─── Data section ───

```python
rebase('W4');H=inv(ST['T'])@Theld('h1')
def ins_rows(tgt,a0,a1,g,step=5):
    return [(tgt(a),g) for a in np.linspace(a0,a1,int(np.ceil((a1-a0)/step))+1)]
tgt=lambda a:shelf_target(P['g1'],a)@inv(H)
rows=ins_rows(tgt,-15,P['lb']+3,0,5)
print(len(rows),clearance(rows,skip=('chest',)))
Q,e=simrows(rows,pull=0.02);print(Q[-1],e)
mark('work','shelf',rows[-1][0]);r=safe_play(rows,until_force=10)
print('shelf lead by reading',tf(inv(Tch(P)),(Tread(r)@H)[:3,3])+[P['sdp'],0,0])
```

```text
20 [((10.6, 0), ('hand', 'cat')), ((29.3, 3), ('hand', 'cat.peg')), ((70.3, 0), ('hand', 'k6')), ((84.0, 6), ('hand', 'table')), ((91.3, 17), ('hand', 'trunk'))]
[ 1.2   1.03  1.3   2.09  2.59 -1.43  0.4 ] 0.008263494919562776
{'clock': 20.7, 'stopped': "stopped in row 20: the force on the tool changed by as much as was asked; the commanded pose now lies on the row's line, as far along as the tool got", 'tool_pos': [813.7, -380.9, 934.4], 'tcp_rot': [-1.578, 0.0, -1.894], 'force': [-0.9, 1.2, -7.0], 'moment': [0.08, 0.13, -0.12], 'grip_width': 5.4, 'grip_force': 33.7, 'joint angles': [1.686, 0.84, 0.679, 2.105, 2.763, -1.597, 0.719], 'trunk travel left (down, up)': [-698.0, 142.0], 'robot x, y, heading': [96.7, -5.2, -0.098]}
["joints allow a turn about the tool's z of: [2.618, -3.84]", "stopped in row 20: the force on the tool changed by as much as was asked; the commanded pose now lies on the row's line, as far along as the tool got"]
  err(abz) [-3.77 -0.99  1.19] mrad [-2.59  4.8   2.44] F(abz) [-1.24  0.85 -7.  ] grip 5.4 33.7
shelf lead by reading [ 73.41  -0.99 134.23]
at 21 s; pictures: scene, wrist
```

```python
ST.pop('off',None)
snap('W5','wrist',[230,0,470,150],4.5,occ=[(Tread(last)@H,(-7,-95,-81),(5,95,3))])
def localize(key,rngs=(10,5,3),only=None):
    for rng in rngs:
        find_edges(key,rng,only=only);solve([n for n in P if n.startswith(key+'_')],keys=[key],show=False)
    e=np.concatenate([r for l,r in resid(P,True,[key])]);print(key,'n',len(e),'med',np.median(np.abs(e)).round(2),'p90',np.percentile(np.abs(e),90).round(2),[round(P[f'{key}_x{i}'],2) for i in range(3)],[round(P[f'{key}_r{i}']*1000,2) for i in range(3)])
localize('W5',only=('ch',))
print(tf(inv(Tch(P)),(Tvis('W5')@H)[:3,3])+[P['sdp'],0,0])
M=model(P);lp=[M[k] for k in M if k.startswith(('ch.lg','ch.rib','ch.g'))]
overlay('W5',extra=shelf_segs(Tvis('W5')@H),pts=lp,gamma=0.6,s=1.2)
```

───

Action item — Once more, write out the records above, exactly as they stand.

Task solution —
```python
rebase('W4');H=inv(ST['T'])@Theld('h1')
def ins_rows(tgt,a0,a1,g,step=5):
    return [(tgt(a),g) for a in np.linspace(a0,a1,int(np.ceil((a1-a0)/step))+1)]
tgt=lambda a:shelf_target(P['g1'],a)@inv(H)
rows=ins_rows(tgt,-15,P['lb']+3,0,5)
print(len(rows),clearance(rows,skip=('chest',)))
Q,e=simrows(rows,pull=0.02);print(Q[-1],e)
mark('work','shelf',rows[-1][0]);r=safe_play(rows,until_force=10)
print('shelf lead by reading',tf(inv(Tch(P)),(Tread(r)@H)[:3,3])+[P['sdp'],0,0])
```

```text
20 [((10.6, 0), ('hand', 'cat')), ((29.3, 3), ('hand', 'cat.peg')), ((70.3, 0), ('hand', 'k6')), ((84.0, 6), ('hand', 'table')), ((91.3, 17), ('hand', 'trunk'))]
[ 1.2   1.03  1.3   2.09  2.59 -1.43  0.4 ] 0.008263494919562776
{'clock': 20.7, 'stopped': "stopped in row 20: the force on the tool changed by as much as was asked; the commanded pose now lies on the row's line, as far along as the tool got", 'tool_pos': [813.7, -380.9, 934.4], 'tcp_rot': [-1.578, 0.0, -1.894], 'force': [-0.9, 1.2, -7.0], 'moment': [0.08, 0.13, -0.12], 'grip_width': 5.4, 'grip_force': 33.7, 'joint angles': [1.686, 0.84, 0.679, 2.105, 2.763, -1.597, 0.719], 'trunk travel left (down, up)': [-698.0, 142.0], 'robot x, y, heading': [96.7, -5.2, -0.098]}
["joints allow a turn about the tool's z of: [2.618, -3.84]", "stopped in row 20: the force on the tool changed by as much as was asked; the commanded pose now lies on the row's line, as far along as the tool got"]
  err(abz) [-3.77 -0.99  1.19] mrad [-2.59  4.8   2.44] F(abz) [-1.24  0.85 -7.  ] grip 5.4 33.7
shelf lead by reading [ 73.41  -0.99 134.23]
at 21 s; pictures: scene, wrist
```

```python
ST.pop('off',None)
snap('W5','wrist',[230,0,470,150],4.5,occ=[(Tread(last)@H,(-7,-95,-81),(5,95,3))])
def localize(key,rngs=(10,5,3),only=None):
    for rng in rngs:
        find_edges(key,rng,only=only);solve([n for n in P if n.startswith(key+'_')],keys=[key],show=False)
    e=np.concatenate([r for l,r in resid(P,True,[key])]);print(key,'n',len(e),'med',np.median(np.abs(e)).round(2),'p90',np.percentile(np.abs(e),90).round(2),[round(P[f'{key}_x{i}'],2) for i in range(3)],[round(P[f'{key}_r{i}']*1000,2) for i in range(3)])
localize('W5',only=('ch',))
print(tf(inv(Tch(P)),(Tvis('W5')@H)[:3,3])+[P['sdp'],0,0])
M=model(P);lp=[M[k] for k in M if k.startswith(('ch.lg','ch.rib','ch.g'))]
overlay('W5',extra=shelf_segs(Tvis('W5')@H),pts=lp,gamma=0.6,s=1.2)
```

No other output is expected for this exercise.